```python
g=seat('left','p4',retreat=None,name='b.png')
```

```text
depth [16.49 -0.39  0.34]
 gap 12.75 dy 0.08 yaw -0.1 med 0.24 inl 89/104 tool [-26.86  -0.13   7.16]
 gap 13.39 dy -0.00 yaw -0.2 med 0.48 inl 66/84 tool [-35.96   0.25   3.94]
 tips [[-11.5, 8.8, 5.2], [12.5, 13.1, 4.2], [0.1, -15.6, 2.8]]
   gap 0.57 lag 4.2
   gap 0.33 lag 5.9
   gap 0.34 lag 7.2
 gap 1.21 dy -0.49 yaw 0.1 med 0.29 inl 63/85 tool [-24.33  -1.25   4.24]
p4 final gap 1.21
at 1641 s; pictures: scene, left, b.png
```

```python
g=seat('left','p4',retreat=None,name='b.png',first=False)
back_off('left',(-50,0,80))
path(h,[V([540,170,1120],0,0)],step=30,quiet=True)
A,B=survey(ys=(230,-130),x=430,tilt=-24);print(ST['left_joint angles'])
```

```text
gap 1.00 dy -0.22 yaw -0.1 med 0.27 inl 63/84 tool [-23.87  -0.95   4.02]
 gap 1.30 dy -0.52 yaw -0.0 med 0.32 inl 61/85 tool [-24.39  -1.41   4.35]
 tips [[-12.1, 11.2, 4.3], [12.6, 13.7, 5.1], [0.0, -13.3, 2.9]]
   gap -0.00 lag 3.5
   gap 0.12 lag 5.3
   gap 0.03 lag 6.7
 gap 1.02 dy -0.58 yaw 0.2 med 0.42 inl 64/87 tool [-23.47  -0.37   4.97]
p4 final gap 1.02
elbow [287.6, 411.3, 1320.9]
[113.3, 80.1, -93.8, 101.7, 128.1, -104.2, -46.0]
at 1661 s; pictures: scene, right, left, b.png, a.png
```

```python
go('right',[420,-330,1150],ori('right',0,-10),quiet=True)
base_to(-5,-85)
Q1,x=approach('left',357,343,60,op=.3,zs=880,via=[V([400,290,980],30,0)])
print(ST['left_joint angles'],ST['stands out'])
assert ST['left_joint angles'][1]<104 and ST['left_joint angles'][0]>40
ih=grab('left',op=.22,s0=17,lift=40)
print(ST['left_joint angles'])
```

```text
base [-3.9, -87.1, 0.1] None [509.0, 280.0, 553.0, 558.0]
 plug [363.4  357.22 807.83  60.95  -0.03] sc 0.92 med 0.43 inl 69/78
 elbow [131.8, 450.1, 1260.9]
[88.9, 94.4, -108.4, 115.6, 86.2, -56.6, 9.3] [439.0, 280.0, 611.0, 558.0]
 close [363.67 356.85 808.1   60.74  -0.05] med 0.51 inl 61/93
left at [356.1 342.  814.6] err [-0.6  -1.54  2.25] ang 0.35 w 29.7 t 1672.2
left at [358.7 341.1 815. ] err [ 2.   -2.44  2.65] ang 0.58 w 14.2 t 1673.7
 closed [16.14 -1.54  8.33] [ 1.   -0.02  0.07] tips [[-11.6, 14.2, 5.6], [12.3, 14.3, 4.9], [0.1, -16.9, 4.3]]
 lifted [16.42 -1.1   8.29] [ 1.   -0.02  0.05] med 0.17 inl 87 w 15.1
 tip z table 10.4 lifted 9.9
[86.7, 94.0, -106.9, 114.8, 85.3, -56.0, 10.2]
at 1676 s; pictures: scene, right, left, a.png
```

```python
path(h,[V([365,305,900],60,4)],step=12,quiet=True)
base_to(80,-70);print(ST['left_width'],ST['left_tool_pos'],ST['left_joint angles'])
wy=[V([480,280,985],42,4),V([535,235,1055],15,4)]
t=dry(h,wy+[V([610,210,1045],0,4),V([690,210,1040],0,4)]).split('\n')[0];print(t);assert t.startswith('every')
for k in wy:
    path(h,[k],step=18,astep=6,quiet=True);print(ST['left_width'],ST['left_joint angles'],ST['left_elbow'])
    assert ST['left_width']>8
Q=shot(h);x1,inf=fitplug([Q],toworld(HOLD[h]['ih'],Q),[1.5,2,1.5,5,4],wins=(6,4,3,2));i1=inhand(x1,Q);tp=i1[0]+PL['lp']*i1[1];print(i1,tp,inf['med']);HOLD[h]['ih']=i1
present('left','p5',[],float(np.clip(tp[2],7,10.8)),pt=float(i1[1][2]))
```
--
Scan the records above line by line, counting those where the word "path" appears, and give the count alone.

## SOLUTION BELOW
3